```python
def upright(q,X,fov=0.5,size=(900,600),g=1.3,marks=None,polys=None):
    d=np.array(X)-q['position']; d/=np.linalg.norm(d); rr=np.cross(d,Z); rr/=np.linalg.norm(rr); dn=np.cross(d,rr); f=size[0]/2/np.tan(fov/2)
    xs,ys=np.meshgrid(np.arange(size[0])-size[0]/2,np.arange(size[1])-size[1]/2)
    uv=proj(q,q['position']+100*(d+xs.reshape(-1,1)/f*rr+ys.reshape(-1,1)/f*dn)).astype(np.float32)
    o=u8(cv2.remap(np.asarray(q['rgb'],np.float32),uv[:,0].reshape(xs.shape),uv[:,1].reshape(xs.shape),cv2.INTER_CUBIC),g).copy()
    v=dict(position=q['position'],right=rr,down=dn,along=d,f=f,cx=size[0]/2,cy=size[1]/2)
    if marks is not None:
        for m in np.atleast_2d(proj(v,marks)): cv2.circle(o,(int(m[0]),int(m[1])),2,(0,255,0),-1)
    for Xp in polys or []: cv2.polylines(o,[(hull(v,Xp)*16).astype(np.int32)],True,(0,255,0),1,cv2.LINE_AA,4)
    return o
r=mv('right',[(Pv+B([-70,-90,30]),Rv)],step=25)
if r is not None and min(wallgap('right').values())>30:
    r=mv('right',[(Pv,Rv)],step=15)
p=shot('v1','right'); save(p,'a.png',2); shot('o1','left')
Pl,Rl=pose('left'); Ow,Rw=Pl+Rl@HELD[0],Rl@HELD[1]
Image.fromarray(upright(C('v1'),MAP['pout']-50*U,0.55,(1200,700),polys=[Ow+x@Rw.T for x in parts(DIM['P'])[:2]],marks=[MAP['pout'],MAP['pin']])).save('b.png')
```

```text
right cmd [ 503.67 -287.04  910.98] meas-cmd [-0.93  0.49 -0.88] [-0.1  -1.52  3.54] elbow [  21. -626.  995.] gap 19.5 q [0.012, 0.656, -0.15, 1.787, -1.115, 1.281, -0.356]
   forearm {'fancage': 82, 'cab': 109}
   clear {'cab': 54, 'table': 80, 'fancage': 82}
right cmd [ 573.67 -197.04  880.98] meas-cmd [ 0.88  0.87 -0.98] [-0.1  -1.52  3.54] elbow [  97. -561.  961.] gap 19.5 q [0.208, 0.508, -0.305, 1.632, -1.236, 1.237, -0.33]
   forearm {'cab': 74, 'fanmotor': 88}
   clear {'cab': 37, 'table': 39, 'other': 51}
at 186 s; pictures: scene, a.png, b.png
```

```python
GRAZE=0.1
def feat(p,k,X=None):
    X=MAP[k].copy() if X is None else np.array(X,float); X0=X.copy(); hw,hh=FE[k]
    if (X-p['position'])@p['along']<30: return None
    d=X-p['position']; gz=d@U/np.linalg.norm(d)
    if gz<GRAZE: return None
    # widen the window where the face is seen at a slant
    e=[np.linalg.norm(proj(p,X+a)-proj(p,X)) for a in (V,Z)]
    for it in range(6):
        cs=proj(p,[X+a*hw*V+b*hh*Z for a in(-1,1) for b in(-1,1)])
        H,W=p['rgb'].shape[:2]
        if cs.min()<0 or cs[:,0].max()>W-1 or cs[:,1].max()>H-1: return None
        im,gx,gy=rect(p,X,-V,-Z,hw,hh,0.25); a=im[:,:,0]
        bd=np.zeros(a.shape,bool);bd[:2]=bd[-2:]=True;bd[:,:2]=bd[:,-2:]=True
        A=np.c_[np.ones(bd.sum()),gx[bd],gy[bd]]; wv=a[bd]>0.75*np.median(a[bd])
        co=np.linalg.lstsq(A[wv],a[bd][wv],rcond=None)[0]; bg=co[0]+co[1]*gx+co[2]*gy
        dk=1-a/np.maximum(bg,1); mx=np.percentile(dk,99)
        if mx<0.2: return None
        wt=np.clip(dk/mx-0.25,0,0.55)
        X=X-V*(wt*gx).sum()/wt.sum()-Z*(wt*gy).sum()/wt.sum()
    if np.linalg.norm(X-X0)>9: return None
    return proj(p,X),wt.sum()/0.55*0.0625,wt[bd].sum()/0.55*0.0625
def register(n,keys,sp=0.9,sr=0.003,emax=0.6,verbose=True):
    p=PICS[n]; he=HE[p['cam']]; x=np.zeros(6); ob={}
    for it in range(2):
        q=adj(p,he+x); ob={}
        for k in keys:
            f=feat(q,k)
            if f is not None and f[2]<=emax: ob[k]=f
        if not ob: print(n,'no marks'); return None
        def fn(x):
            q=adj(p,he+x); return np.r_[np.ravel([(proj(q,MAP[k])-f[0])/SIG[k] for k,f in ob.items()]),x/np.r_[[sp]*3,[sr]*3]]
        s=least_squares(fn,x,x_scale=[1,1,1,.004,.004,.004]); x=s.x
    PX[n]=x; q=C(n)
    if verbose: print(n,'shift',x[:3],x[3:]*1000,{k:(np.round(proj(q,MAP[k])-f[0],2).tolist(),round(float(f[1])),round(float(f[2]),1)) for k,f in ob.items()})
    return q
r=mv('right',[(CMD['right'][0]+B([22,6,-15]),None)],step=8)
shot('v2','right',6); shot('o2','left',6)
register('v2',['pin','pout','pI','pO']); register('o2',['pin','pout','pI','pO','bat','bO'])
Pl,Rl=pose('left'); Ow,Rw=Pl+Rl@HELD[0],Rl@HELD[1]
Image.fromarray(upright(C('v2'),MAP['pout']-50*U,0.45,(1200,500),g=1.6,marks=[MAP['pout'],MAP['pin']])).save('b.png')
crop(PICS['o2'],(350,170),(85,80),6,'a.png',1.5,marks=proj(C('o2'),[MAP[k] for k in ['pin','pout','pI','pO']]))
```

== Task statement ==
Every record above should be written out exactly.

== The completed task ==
```python
def upright(q,X,fov=0.5,size=(900,600),g=1.3,marks=None,polys=None):
    d=np.array(X)-q['position']; d/=np.linalg.norm(d); rr=np.cross(d,Z); rr/=np.linalg.norm(rr); dn=np.cross(d,rr); f=size[0]/2/np.tan(fov/2)
    xs,ys=np.meshgrid(np.arange(size[0])-size[0]/2,np.arange(size[1])-size[1]/2)
    uv=proj(q,q['position']+100*(d+xs.reshape(-1,1)/f*rr+ys.reshape(-1,1)/f*dn)).astype(np.float32)
    o=u8(cv2.remap(np.asarray(q['rgb'],np.float32),uv[:,0].reshape(xs.shape),uv[:,1].reshape(xs.shape),cv2.INTER_CUBIC),g).copy()
    v=dict(position=q['position'],right=rr,down=dn,along=d,f=f,cx=size[0]/2,cy=size[1]/2)
    if marks is not None:
        for m in np.atleast_2d(proj(v,marks)): cv2.circle(o,(int(m[0]),int(m[1])),2,(0,255,0),-1)
    for Xp in polys or []: cv2.polylines(o,[(hull(v,Xp)*16).astype(np.int32)],True,(0,255,0),1,cv2.LINE_AA,4)
    return o
r=mv('right',[(Pv+B([-70,-90,30]),Rv)],step=25)
if r is not None and min(wallgap('right').values())>30:
    r=mv('right',[(Pv,Rv)],step=15)
p=shot('v1','right'); save(p,'a.png',2); shot('o1','left')
Pl,Rl=pose('left'); Ow,Rw=Pl+Rl@HELD[0],Rl@HELD[1]
Image.fromarray(upright(C('v1'),MAP['pout']-50*U,0.55,(1200,700),polys=[Ow+x@Rw.T for x in parts(DIM['P'])[:2]],marks=[MAP['pout'],MAP['pin']])).save('b.png')
```

```text
right cmd [ 503.67 -287.04  910.98] meas-cmd [-0.93  0.49 -0.88] [-0.1  -1.52  3.54] elbow [  21. -626.  995.] gap 19.5 q [0.012, 0.656, -0.15, 1.787, -1.115, 1.281, -0.356]
   forearm {'fancage': 82, 'cab': 109}
   clear {'cab': 54, 'table': 80, 'fancage': 82}
right cmd [ 573.67 -197.04  880.98] meas-cmd [ 0.88  0.87 -0.98] [-0.1  -1.52  3.54] elbow [  97. -561.  961.] gap 19.5 q [0.208, 0.508, -0.305, 1.632, -1.236, 1.237, -0.33]
   forearm {'cab': 74, 'fanmotor': 88}
   clear {'cab': 37, 'table': 39, 'other': 51}
at 186 s; pictures: scene, a.png, b.png
```

```python
GRAZE=0.1
def feat(p,k,X=None):
    X=MAP[k].copy() if X is None else np.array(X,float); X0=X.copy(); hw,hh=FE[k]
    if (X-p['position'])@p['along']<30: return None
    d=X-p['position']; gz=d@U/np.linalg.norm(d)
    if gz<GRAZE: return None
    # widen the window where the face is seen at a slant
    e=[np.linalg.norm(proj(p,X+a)-proj(p,X)) for a in (V,Z)]
    for it in range(6):
        cs=proj(p,[X+a*hw*V+b*hh*Z for a in(-1,1) for b in(-1,1)])
        H,W=p['rgb'].shape[:2]
        if cs.min()<0 or cs[:,0].max()>W-1 or cs[:,1].max()>H-1: return None
        im,gx,gy=rect(p,X,-V,-Z,hw,hh,0.25); a=im[:,:,0]
        bd=np.zeros(a.shape,bool);bd[:2]=bd[-2:]=True;bd[:,:2]=bd[:,-2:]=True
        A=np.c_[np.ones(bd.sum()),gx[bd],gy[bd]]; wv=a[bd]>0.75*np.median(a[bd])
        co=np.linalg.lstsq(A[wv],a[bd][wv],rcond=None)[0]; bg=co[0]+co[1]*gx+co[2]*gy
        dk=1-a/np.maximum(bg,1); mx=np.percentile(dk,99)
        if mx<0.2: return None
        wt=np.clip(dk/mx-0.25,0,0.55)
        X=X-V*(wt*gx).sum()/wt.sum()-Z*(wt*gy).sum()/wt.sum()
    if np.linalg.norm(X-X0)>9: return None
    return proj(p,X),wt.sum()/0.55*0.0625,wt[bd].sum()/0.55*0.0625
def register(n,keys,sp=0.9,sr=0.003,emax=0.6,verbose=True):
    p=PICS[n]; he=HE[p['cam']]; x=np.zeros(6); ob={}
    for it in range(2):
        q=adj(p,he+x); ob={}
        for k in keys:
            f=feat(q,k)
            if f is not None and f[2]<=emax: ob[k]=f
        if not ob: print(n,'no marks'); return None
        def fn(x):
            q=adj(p,he+x); return np.r_[np.ravel([(proj(q,MAP[k])-f[0])/SIG[k] for k,f in ob.items()]),x/np.r_[[sp]*3,[sr]*3]]
        s=least_squares(fn,x,x_scale=[1,1,1,.004,.004,.004]); x=s.x
    PX[n]=x; q=C(n)
    if verbose: print(n,'shift',x[:3],x[3:]*1000,{k:(np.round(proj(q,MAP[k])-f[0],2).tolist(),round(float(f[1])),round(float(f[2]),1)) for k,f in ob.items()})
    return q
r=mv('right',[(CMD['right'][0]+B([22,6,-15]),None)],step=8)
shot('v2','right',6); shot('o2','left',6)
register('v2',['pin','pout','pI','pO']); register('o2',['pin','pout','pI','pO','bat','bO'])
Pl,Rl=pose('left'); Ow,Rw=Pl+Rl@HELD[0],Rl@HELD[1]
Image.fromarray(upright(C('v2'),MAP['pout']-50*U,0.45,(1200,500),g=1.6,marks=[MAP['pout'],MAP['pin']])).save('b.png')
crop(PICS['o2'],(350,170),(85,80),6,'a.png',1.5,marks=proj(C('o2'),[MAP[k] for k in ['pin','pout','pI','pO']]))
```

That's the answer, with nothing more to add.